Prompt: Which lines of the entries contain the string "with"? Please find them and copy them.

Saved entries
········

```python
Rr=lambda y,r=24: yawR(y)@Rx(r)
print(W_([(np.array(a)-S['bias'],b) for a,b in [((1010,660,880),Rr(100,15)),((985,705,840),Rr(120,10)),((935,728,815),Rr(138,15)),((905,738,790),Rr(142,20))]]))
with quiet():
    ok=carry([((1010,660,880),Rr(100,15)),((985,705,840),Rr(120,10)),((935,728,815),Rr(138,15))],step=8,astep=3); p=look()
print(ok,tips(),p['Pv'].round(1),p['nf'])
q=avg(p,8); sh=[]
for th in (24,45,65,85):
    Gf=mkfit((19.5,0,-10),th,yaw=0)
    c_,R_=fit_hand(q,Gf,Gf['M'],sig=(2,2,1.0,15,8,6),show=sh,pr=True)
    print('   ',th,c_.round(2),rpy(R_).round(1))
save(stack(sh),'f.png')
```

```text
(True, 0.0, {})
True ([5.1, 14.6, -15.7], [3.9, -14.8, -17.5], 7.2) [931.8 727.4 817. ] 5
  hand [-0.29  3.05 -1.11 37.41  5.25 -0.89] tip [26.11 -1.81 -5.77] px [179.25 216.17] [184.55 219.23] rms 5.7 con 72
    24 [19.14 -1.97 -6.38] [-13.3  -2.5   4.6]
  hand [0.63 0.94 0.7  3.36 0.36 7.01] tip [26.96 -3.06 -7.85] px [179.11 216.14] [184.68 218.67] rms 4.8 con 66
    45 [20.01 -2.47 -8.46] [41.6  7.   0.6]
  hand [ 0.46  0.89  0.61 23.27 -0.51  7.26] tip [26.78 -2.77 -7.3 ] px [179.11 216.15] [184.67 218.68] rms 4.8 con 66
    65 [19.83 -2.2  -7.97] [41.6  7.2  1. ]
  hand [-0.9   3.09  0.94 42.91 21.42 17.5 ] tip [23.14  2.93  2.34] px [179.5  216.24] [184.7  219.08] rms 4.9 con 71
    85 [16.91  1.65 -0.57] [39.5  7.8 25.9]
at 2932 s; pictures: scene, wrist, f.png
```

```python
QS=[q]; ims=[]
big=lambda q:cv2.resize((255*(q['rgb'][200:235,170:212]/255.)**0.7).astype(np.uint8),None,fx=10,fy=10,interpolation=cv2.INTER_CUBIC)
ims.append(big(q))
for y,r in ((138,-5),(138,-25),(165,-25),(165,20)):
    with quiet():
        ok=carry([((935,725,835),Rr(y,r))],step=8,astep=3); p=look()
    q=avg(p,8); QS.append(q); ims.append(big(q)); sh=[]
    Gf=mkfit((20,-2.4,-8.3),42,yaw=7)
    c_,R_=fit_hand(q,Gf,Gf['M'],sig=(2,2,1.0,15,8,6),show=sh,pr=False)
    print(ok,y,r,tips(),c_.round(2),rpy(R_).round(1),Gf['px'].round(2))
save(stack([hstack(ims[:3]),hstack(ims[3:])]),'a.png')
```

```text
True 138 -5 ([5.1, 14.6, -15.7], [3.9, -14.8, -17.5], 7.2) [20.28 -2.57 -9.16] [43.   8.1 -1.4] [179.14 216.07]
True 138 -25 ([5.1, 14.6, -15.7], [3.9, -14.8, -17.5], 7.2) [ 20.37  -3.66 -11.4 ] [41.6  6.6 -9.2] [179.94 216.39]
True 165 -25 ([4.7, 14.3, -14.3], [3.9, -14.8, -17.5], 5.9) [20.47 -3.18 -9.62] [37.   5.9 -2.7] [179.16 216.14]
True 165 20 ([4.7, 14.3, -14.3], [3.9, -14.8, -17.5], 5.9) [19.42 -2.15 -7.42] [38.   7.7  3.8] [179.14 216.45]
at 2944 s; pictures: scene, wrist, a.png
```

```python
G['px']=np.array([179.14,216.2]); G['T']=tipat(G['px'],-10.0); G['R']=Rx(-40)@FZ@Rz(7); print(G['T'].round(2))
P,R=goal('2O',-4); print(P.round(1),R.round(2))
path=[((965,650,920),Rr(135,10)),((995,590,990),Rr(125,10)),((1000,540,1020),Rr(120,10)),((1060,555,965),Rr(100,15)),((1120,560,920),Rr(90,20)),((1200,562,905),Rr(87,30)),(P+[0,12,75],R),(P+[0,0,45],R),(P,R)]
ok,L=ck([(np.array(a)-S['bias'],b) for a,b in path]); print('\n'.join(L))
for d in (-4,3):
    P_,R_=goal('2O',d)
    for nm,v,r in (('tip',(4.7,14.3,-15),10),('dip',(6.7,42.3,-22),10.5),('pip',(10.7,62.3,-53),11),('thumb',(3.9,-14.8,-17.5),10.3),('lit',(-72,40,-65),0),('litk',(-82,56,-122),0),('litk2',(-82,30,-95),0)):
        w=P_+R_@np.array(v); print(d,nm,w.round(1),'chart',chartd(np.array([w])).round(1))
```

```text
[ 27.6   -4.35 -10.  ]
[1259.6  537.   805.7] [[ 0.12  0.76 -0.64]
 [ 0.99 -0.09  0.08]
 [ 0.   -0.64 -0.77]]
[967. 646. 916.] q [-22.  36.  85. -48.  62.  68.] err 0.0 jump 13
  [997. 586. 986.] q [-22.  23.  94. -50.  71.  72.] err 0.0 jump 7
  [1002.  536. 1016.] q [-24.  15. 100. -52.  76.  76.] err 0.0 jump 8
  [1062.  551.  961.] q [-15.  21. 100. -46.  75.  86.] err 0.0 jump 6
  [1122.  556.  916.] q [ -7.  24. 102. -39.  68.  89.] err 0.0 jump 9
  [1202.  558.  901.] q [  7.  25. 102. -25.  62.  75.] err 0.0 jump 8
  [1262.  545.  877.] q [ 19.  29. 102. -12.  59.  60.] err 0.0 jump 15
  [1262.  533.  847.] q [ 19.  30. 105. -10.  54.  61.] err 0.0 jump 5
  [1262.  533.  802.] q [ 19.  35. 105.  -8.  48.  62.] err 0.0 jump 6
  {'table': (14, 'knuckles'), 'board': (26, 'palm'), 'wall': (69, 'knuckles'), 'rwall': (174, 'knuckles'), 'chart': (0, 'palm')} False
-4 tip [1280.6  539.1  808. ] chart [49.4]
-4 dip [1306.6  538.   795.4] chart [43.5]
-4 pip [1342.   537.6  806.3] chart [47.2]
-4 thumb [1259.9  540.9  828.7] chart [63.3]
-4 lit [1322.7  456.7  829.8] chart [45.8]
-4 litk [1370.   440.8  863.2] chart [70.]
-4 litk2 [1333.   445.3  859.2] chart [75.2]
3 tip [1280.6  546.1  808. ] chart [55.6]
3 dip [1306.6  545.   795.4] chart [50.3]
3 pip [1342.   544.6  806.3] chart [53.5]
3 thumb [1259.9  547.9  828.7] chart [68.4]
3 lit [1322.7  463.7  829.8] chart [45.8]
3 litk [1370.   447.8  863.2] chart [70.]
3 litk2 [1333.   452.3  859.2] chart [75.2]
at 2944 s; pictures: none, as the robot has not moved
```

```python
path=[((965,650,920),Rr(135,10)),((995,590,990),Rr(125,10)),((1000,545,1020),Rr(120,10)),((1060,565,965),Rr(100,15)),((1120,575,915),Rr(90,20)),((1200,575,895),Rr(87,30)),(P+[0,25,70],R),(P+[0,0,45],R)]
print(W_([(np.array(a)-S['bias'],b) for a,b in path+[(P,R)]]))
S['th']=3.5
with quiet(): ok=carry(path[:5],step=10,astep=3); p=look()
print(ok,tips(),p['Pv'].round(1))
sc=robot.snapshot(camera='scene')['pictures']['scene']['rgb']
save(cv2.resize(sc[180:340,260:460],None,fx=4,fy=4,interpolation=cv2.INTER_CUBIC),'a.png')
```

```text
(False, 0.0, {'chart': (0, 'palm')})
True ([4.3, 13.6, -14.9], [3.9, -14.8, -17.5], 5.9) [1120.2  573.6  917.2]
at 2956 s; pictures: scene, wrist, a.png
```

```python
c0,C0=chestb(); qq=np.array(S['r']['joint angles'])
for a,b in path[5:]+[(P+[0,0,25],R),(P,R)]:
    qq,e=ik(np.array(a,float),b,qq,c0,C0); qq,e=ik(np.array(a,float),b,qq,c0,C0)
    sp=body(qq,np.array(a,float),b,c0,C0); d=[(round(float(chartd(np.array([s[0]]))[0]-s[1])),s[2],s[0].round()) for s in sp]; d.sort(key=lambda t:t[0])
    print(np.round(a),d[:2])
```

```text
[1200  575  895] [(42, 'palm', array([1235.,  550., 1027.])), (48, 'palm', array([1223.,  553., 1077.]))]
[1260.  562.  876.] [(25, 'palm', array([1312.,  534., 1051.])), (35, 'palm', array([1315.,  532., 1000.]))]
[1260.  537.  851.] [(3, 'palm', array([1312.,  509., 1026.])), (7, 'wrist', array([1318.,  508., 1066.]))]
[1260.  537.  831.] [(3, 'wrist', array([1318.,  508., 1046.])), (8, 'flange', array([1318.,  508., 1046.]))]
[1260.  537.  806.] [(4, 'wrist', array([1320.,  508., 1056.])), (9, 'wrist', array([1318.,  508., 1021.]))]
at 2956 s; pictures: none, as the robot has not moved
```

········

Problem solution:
with quiet():
    with quiet():
with quiet(): ok=carry(path[:5],step=10,astep=3); p=look()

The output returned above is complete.